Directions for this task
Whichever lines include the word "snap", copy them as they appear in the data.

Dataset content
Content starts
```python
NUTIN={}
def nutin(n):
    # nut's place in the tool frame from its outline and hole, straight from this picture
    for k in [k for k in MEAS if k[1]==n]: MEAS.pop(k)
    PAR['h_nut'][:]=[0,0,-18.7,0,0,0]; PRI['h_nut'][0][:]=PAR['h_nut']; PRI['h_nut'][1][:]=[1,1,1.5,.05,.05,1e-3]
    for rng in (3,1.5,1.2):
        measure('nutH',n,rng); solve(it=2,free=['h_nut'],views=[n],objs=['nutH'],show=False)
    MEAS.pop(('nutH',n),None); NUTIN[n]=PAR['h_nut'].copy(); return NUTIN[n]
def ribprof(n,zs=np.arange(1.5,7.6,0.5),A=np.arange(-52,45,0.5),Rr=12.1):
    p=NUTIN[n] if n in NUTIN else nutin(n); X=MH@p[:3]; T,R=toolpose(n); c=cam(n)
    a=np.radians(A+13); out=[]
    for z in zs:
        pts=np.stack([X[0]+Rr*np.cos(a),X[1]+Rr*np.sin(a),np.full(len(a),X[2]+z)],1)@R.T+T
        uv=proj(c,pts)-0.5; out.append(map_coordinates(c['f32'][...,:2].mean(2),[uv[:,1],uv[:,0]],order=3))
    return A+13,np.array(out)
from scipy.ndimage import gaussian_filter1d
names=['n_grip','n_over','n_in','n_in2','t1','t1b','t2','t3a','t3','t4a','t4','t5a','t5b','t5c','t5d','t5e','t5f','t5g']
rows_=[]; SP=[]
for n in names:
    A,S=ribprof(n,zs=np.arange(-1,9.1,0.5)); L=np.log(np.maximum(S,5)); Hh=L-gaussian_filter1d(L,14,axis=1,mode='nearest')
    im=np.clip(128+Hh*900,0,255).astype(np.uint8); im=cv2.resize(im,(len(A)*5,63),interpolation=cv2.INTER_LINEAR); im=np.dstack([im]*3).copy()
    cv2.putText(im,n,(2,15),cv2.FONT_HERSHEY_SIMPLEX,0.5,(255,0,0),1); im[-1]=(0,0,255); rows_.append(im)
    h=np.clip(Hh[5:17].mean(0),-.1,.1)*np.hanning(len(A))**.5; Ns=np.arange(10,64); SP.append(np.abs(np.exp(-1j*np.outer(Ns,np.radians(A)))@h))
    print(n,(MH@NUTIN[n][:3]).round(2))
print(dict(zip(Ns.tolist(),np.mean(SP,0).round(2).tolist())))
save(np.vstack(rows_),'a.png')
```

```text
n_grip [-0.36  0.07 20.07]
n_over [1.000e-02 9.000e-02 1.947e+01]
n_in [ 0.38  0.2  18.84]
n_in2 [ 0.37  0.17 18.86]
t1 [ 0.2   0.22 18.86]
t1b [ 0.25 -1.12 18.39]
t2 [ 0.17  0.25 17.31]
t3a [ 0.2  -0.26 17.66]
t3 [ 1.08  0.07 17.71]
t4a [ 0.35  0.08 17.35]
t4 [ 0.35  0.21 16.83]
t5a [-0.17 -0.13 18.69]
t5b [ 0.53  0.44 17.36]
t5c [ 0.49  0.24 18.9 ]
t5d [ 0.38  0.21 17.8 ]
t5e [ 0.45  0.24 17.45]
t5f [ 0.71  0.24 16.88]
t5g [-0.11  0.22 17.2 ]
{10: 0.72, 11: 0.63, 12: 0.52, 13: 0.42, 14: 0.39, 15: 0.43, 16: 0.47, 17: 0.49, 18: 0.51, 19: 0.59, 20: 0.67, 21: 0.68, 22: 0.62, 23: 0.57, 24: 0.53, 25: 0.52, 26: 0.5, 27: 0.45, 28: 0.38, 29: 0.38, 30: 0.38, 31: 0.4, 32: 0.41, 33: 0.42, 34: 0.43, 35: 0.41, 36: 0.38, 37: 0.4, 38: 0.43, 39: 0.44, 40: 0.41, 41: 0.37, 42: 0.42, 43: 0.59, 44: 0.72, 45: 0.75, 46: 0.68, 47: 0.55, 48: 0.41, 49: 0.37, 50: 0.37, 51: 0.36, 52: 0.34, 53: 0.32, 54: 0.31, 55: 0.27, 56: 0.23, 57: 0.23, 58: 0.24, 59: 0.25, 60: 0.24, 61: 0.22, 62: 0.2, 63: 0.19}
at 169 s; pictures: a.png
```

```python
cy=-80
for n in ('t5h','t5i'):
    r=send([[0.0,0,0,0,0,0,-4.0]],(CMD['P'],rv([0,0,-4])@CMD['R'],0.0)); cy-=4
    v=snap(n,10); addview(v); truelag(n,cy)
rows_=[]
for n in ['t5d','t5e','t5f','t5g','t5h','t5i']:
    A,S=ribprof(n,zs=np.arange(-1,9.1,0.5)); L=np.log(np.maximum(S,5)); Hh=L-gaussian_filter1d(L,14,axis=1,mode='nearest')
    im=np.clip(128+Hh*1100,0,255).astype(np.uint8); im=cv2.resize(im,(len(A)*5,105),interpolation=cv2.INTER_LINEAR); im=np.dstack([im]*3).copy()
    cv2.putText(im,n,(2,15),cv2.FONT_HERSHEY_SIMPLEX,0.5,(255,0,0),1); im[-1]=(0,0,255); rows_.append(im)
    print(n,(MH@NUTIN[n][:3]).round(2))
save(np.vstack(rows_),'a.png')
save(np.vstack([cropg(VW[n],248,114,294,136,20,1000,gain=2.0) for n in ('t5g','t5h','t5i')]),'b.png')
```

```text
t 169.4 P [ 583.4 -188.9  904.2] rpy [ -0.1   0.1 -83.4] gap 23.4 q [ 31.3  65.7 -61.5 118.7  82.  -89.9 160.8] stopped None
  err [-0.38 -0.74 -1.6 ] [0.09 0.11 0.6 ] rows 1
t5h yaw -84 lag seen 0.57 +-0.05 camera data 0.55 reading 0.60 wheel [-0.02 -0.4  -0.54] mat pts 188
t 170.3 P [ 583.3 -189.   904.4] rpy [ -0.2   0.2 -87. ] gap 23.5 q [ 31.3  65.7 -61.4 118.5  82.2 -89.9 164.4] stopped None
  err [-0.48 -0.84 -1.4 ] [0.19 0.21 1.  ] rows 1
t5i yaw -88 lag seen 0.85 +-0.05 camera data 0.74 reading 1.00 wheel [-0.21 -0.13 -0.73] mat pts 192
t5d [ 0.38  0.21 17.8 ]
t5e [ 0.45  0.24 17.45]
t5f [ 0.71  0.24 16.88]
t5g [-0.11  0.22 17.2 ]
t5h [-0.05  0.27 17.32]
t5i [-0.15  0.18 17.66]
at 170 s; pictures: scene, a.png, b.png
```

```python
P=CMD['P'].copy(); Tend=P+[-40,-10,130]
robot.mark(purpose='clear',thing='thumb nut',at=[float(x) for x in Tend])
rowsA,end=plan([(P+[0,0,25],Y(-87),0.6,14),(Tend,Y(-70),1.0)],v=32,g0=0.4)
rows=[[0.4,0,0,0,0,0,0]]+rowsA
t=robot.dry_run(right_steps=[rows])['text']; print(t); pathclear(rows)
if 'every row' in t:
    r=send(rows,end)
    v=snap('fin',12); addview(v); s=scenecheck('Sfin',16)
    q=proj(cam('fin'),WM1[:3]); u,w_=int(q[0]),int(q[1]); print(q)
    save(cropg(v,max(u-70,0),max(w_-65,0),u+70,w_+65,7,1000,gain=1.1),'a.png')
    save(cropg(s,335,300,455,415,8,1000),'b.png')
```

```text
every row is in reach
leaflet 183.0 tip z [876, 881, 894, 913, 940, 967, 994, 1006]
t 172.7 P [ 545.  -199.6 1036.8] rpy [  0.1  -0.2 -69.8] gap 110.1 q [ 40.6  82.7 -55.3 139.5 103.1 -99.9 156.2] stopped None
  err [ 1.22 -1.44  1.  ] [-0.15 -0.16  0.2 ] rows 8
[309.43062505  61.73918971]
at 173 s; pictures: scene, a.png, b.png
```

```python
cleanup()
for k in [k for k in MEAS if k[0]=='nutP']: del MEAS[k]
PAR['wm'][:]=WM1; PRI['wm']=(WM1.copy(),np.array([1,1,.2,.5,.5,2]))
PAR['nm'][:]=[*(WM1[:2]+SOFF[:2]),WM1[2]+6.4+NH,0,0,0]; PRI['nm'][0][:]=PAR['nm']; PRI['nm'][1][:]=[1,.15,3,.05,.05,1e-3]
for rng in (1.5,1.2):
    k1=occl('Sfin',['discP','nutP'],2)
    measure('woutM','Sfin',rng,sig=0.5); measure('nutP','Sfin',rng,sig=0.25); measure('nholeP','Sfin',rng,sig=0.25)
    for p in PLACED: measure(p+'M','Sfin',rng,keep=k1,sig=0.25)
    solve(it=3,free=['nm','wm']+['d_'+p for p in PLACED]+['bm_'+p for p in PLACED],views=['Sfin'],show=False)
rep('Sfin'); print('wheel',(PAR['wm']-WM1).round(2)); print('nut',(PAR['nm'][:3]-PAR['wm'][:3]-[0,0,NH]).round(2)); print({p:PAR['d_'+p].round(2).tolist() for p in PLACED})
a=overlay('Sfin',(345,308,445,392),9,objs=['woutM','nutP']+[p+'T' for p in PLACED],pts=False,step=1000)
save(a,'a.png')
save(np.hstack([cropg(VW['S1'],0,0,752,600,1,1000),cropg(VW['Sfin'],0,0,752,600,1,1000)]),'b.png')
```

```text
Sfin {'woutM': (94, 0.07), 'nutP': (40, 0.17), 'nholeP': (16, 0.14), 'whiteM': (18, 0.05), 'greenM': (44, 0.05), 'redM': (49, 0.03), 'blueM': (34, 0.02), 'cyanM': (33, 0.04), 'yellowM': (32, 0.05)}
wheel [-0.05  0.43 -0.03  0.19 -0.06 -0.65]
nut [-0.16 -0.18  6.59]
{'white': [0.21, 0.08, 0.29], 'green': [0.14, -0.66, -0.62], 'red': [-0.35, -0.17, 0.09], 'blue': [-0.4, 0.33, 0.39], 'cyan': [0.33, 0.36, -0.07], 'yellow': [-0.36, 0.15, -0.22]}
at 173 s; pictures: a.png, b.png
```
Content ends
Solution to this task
    v=snap(n,10); addview(v); truelag(n,cy)
    v=snap('fin',12); addview(v); s=scenecheck('Sfin',16)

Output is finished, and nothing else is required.